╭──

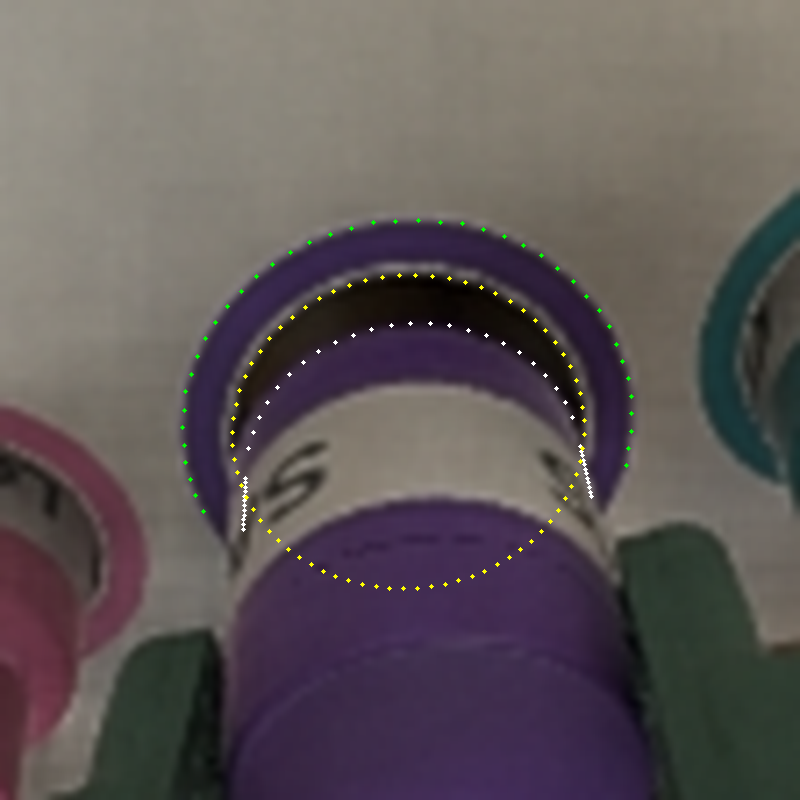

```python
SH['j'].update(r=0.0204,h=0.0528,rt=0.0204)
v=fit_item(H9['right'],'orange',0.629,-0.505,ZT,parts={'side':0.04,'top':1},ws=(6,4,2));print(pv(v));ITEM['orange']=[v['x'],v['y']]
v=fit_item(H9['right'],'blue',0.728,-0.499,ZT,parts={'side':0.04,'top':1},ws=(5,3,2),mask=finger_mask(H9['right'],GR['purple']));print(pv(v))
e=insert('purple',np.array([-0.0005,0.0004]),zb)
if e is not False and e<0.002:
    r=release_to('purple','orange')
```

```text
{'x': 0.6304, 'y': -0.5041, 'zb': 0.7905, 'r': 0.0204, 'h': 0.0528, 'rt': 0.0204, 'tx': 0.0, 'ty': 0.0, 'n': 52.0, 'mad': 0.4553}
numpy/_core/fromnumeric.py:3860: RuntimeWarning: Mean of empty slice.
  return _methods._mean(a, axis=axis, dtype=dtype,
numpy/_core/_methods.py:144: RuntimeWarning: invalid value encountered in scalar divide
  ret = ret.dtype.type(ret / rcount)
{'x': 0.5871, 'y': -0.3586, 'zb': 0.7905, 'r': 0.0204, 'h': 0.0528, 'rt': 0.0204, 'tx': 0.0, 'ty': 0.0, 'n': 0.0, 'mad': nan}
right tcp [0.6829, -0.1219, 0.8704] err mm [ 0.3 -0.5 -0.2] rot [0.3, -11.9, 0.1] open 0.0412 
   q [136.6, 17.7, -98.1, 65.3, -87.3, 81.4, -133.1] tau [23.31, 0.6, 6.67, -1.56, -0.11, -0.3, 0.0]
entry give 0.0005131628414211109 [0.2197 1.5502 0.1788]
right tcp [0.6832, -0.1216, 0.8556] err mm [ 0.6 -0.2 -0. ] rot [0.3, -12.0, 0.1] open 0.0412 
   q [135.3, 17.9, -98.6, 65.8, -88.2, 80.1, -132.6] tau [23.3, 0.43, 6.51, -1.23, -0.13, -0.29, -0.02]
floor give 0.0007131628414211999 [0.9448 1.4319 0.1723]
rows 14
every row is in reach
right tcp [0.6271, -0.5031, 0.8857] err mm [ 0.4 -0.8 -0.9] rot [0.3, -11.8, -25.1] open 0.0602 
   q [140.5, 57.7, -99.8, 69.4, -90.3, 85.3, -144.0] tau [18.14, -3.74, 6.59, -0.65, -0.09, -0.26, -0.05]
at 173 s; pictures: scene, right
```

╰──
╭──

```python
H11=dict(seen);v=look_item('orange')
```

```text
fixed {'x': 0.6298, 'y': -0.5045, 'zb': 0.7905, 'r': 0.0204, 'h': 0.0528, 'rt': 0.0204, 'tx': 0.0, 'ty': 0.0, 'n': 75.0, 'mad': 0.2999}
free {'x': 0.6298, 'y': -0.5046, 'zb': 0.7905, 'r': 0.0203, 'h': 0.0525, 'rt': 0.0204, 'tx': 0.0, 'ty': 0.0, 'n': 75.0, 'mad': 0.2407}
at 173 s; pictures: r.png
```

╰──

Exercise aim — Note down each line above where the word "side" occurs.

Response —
v=fit_item(H9['right'],'orange',0.629,-0.505,ZT,parts={'side':0.04,'top':1},ws=(6,4,2));print(pv(v));ITEM['orange']=[v['x'],v['y']]
v=fit_item(H9['right'],'blue',0.728,-0.499,ZT,parts={'side':0.04,'top':1},ws=(5,3,2),mask=finger_mask(H9['right'],GR['purple']));print(pv(v))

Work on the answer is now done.